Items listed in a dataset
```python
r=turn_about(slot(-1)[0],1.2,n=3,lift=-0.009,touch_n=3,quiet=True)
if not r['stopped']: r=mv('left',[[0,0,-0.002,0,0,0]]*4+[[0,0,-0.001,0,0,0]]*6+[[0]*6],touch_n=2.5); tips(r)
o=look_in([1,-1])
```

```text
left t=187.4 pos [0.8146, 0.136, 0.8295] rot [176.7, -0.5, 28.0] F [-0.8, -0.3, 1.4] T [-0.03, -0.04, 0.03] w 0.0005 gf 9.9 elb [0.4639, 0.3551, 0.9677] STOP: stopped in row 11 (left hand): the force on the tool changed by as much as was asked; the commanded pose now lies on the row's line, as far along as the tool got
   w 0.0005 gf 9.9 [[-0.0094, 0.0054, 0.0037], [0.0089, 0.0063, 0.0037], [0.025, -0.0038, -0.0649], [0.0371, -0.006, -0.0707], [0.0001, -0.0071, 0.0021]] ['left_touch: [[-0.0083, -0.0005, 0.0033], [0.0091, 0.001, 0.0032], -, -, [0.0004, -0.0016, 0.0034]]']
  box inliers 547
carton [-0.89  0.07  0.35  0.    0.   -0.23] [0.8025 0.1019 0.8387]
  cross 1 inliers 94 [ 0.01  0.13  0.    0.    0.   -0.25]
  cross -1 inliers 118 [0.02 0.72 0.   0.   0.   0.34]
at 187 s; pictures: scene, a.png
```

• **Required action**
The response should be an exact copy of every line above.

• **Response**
```python
r=turn_about(slot(-1)[0],1.2,n=3,lift=-0.009,touch_n=3,quiet=True)
if not r['stopped']: r=mv('left',[[0,0,-0.002,0,0,0]]*4+[[0,0,-0.001,0,0,0]]*6+[[0]*6],touch_n=2.5); tips(r)
o=look_in([1,-1])
```

```text
left t=187.4 pos [0.8146, 0.136, 0.8295] rot [176.7, -0.5, 28.0] F [-0.8, -0.3, 1.4] T [-0.03, -0.04, 0.03] w 0.0005 gf 9.9 elb [0.4639, 0.3551, 0.9677] STOP: stopped in row 11 (left hand): the force on the tool changed by as much as was asked; the commanded pose now lies on the row's line, as far along as the tool got
   w 0.0005 gf 9.9 [[-0.0094, 0.0054, 0.0037], [0.0089, 0.0063, 0.0037], [0.025, -0.0038, -0.0649], [0.0371, -0.006, -0.0707], [0.0001, -0.0071, 0.0021]] ['left_touch: [[-0.0083, -0.0005, 0.0033], [0.0091, 0.001, 0.0032], -, -, [0.0004, -0.0016, 0.0034]]']
  box inliers 547
carton [-0.89  0.07  0.35  0.    0.   -0.23] [0.8025 0.1019 0.8387]
  cross 1 inliers 94 [ 0.01  0.13  0.    0.    0.   -0.25]
  cross -1 inliers 118 [0.02 0.72 0.   0.   0.   0.34]
at 187 s; pictures: scene, a.png
```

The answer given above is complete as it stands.